Anak muda sebagai penyelamat orang tua, kesan demikian cukup terasa dalam Cinta Pertama, Kedua & Ketiga. Semakin ditegaskan pada akhir film, ketika anak-anak Dewa dan Linda berkumpul untuk menjemput mereka dari panti jompo. Selain itu, dialog yang menerangkan bahwa Dewa yang membayar DP mobil Raja, scene Dewa mentransfer 25 juta karena mengira Raja ditangkap polisi, dan bagaimana Dewa memutuskan menjual rumah untuk menanggung hutang Suri, membuat kehadiran lansia, terutama Dewa, menjadi krusial semata karena masih mampu membantu kebutuhan finansial anak-anaknya. Lagi-lagi urusan duit. Tidak ada representasi lain akan pentingnya kehadiran sosok orang tua selain hanya menjadi ‘asuransi keuangan’ anak-anaknya. Melalui film ini, kita dapat melihat bagaimana pandangan normatif Gina S. Noer dalam memposisikan orang tua.

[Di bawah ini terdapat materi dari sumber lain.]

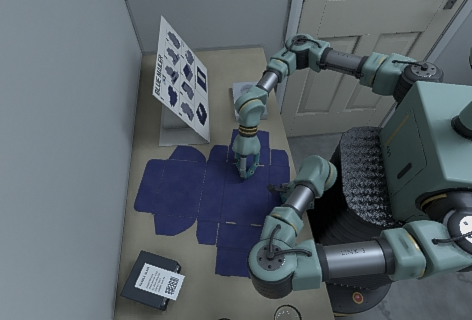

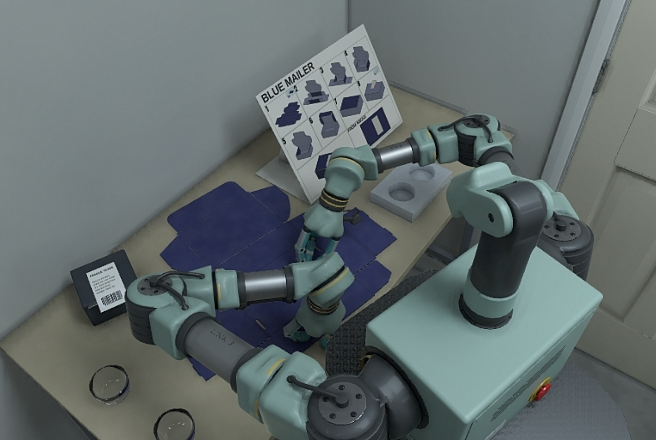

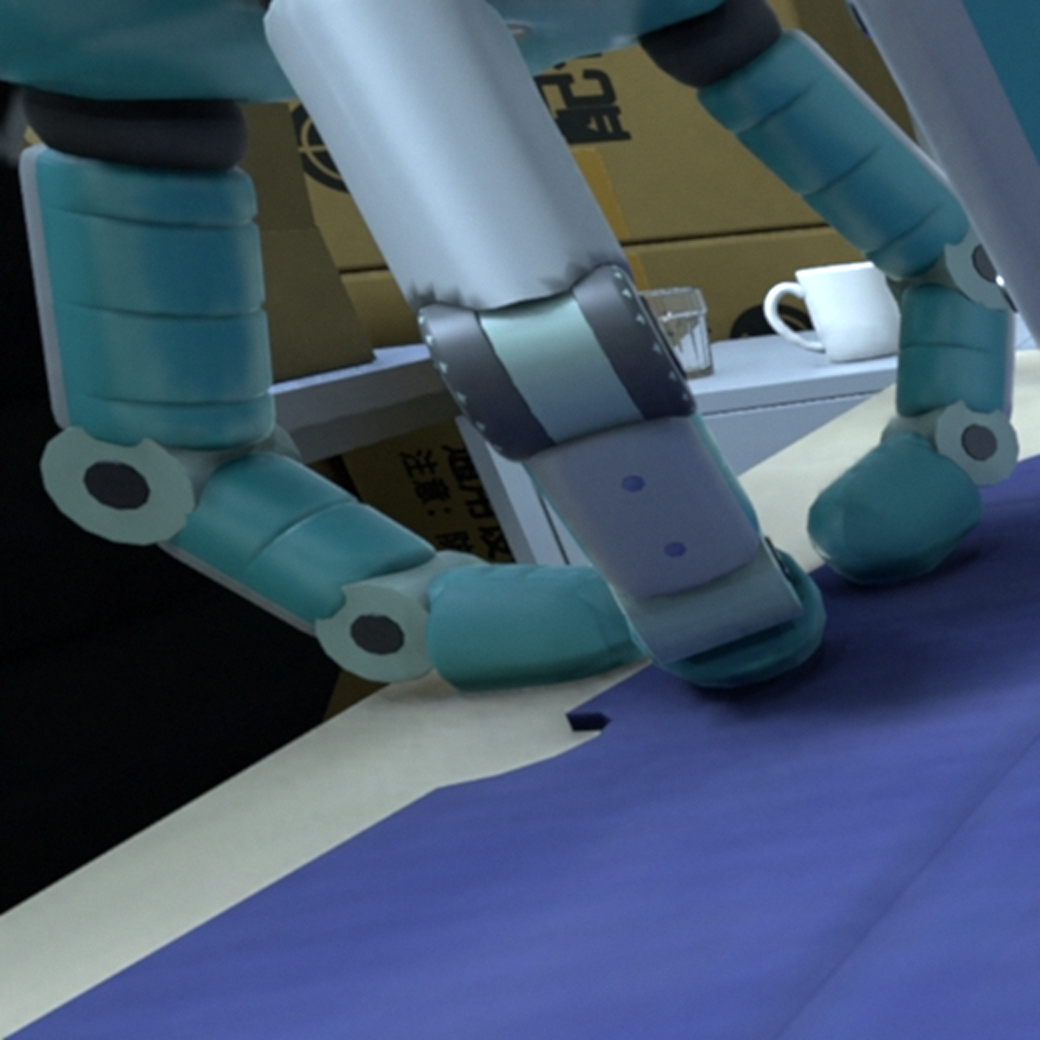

 Krisnawan Wisnu, dalam esainya yang berjudul Perkara Menjadi Tua coba menawarkan sudut pandang lain tanpa mengabaikan problem struktural yang terjadi. Wisnu menceritakan pengalamannya bertemu para lansia penjaga rumah tua di area pecinan Lasem, Rembang. Wisnu awalnya mengira bahwa kunjungannya ke rumah-rumah heritage ini akan menyerap informasi seputar sejarah akulturasi jawa-tionghoa, makna dari arsitektur rumah, dan sebagainya. Namun, Wisnu justru lebih banyak menemui cerita soal peristiwa sehari-hari dari para lansia ini. Hampir seluruh lansia penjaga rumah hidup sendirian.  Kehadiran orang luar seperti Wisnu ternyata membahagiakan para lansia. Karena orang-orang seperti Wisnu menjadi tempat yang menyenangkan untuk berbagi cerita soal pengalaman keseharian mereka sebagai warga. Refleksi atas pengalaman keseharian ini yang sama pentingnya dengan narasi historis dan arkeologis yang kerap dihasilkan para peneliti. Pengalaman dan memori-memori  subjektif para lansia inilah yang menubuh dan tidak berjarak dengan para pelaku sejarahnya. Artinya ada kedaulatan atas diri dan pengetahuan yang mereka miliki. Bagi Wisnu, cerita para lansia adalah cara untuk meretas memori dan pengetahuan yang elitis. Pengetahuan yang akhirnya menghasilkan diskriminasi terhadap golongan tertentu, termasuk lansia. Sosok Dewa dalam Cinta Pertama, Kedua & Ketiga yang digambarkan begitu menyedihkan karena terancam Alzheimer, memperlihatkan bagaimana kita masih terhegemoni elitisme tersebut. Sebagaimana pengalaman Wisnu di Lasem, sosok lansia di Cinta Pertama, Kedua & Ketiga barangkali bisa tampilkan dalam wajah yang menyambut pikun dan hari tua dengan sukacita.

Sebagai penutup, saya ingin bilang bahwa ageing bukanlah persoalan yang lahir dari ruang hampa, tetapi dikonstruksi oleh nilai-nilai sosial, ekonomi  dan politik. Pada persoalan inilah Gina sebagai sutradara Cinta Pertama, Kedua & Ketiga luput mendalaminya. Sayang sekali, film ini sebenarnya berpeluang bagi penonton muda untuk menyegarkan persepsi kita atas lansia. Ternyata belenggu konstruksi heteronormatif, elitisme pengetahuan, dan formulasi film box office indonesia masih membuat kita semakin cemas menghadapi hari tua.